Now I don’t have a running instal so can’t test and I have only discovered CUDA a week or so ago, so bear with me - my understanding of the doco indicates that the above code should be congruent. Several issues, presumably the compiler inlined your calls to mag01() but that would have had to use the slow 8 clock integer multiply whereas a compare with a short enough body for branch predication should be faster. This runs 8 warps for the first 2 steps then 7 for the last, whereas yours runs 8,7,8 which should be equivalent in performance. Do you agree?

One final question for the experts: if your application is significantly lumpy (blocks varying in number of running warps) is there any overhead for the warps that just drop from sync to sync (in your example the top warps drop from one to another, above the top ones wait at the last)? This is of interest if using a routine like this within a block with a full house of 16 warps.

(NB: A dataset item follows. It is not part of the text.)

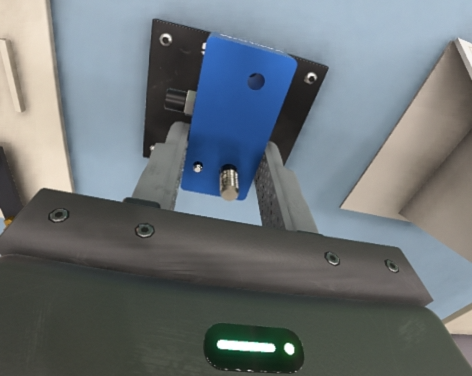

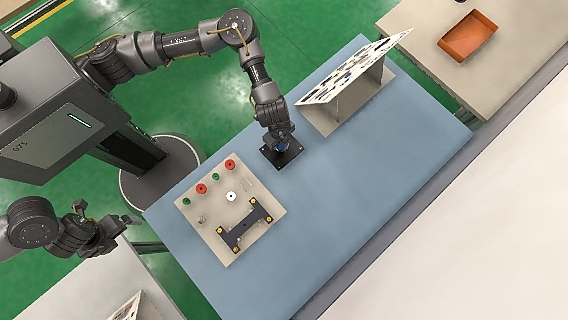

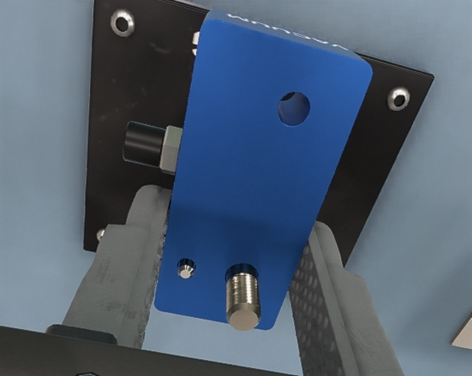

Thanks, Eric (this is where you tell me it does not work!)

I haven’t looked in depth at your code, my brain is way too fried at the moment to make sure it works :) You’re totally right about the mag01() function… assuming predication is used, that should be a bit faster. Another approach would be to use constant memory, or a shared memory location (difficult to say which would be faster), and index in to get the value.

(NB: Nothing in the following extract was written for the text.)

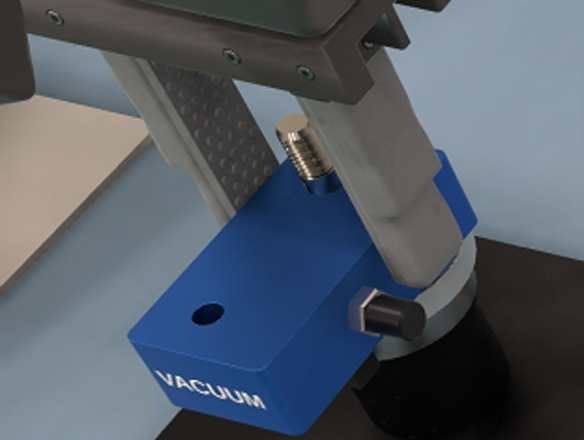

Actually, the number of warps I’m using is 8,6,7. I’m not sure how significant this actually is, but if you are running multiple blocks per multiprocessor, I suppose it makes a difference.

I’m not entirely sure about your last paragraph there. Not 100% understanding…

Ooops - and mine runs 8,8,6… On the last question I mean that like this code, any complex app is going to have to grab its maximum number of threads in each block and then if one does as here (always use from 0->number required, which is a neat method) the top threads (warps) will always just keep skipping from sync to sync without doing any computation until they are required. Question is does this cost anything in performance?

ed: OK there must be at least a TID comparison.

Ah, I think I understand your question. You’re wondering about the idle warps… wondering if they have overhead.

My understanding is that they are essentially free (other than the tid comparison), but this would be a question for a G80 engineer for sure.

Hi Brian, I think that there is a requirement that every thread gets to every sync, no exceptions, so my previous post was broken in that regard… try this:

#define B2      224             /* Size of second block */

   kk = tid;

   //first 227

    if(kk < N-M) {

       y = (g_seeds[kk]&UPPER_MASK)|(g_seeds[kk+1]&LOWER_MASK);

       g_seeds[kk] = g_seeds[kk+M] ^ (y >> 1);

       if (y & 1) {

           g_seeds[kk] ^= MATRIX_A;

       }

       kk += N-M;

    }

    __syncthreads();

   //next 224

    if(kk < N-M + B2) {

       y = (g_seeds[kk]&UPPER_MASK)|(g_seeds[kk+1]&LOWER_MASK);

       g_seeds[kk] = g_seeds[kk+(M-N)] ^ (y >> 1);

       if (y & 1) {

           g_seeds[kk] ^= MATRIX_A;

       }

       kk += B2;

    }

    __syncthreads();

   //last 173

    if(kk < N-1) {

        y = (g_seeds[kk]&UPPER_MASK)|(g_seeds[kk+1]&LOWER_MASK);

        g_seeds[kk] = g_seeds[kk+(M-N)] ^ (y >> 1);

        if (y & 1) {

           g_seeds[kk] ^= MATRIX_A;

        }

    }

    else if(kk == N-1) {

        y = (g_seeds[N-1]&UPPER_MASK)|(g_seeds[0]&LOWER_MASK);

        g_seeds[N-1] = g_seeds[M-1] ^ (y >> 1);

        if (y & 1) {

           g_seeds[N-1] ^= MATRIX_A;

        }

    }

    __syncthreads();

So it looks like it is possibly quite expensive to have lots of idle warps above those that you are using.

Thanks, Eric

ed: Nvidia it would be really nice if __syncthreads() would accept an arg - # of threads to sync!